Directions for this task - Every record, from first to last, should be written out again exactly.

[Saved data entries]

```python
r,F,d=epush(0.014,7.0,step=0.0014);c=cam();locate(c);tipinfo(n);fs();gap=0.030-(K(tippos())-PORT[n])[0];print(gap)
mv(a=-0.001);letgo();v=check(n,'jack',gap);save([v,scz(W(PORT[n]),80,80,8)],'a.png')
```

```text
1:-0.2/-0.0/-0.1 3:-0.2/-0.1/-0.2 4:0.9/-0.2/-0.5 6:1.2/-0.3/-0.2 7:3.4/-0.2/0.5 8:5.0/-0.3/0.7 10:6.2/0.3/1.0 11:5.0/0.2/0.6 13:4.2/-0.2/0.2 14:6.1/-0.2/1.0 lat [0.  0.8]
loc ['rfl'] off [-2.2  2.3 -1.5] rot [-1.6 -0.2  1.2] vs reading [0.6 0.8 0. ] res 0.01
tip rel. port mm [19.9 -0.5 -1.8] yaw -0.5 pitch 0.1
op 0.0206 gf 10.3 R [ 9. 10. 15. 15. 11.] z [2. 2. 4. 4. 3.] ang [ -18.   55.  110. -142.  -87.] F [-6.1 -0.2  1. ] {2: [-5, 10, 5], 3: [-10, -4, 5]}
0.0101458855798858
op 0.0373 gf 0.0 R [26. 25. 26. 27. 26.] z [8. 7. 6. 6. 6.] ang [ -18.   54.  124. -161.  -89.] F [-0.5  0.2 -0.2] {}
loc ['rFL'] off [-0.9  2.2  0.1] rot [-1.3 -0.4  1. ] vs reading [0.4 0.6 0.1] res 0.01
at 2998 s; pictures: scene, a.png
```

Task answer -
```python
r,F,d=epush(0.014,7.0,step=0.0014);c=cam();locate(c);tipinfo(n);fs();gap=0.030-(K(tippos())-PORT[n])[0];print(gap)
mv(a=-0.001);letgo();v=check(n,'jack',gap);save([v,scz(W(PORT[n]),80,80,8)],'a.png')
```

```text
1:-0.2/-0.0/-0.1 3:-0.2/-0.1/-0.2 4:0.9/-0.2/-0.5 6:1.2/-0.3/-0.2 7:3.4/-0.2/0.5 8:5.0/-0.3/0.7 10:6.2/0.3/1.0 11:5.0/0.2/0.6 13:4.2/-0.2/0.2 14:6.1/-0.2/1.0 lat [0.  0.8]
loc ['rfl'] off [-2.2  2.3 -1.5] rot [-1.6 -0.2  1.2] vs reading [0.6 0.8 0. ] res 0.01
tip rel. port mm [19.9 -0.5 -1.8] yaw -0.5 pitch 0.1
op 0.0206 gf 10.3 R [ 9. 10. 15. 15. 11.] z [2. 2. 4. 4. 3.] ang [ -18.   55.  110. -142.  -87.] F [-6.1 -0.2  1. ] {2: [-5, 10, 5], 3: [-10, -4, 5]}
0.0101458855798858
op 0.0373 gf 0.0 R [26. 25. 26. 27. 26.] z [8. 7. 6. 6. 6.] ang [ -18.   54.  124. -161.  -89.] F [-0.5  0.2 -0.2] {}
loc ['rFL'] off [-0.9  2.2  0.1] rot [-1.3 -0.4  1. ] vs reading [0.4 0.6 0.1] res 0.01
at 2998 s; pictures: scene, a.png
```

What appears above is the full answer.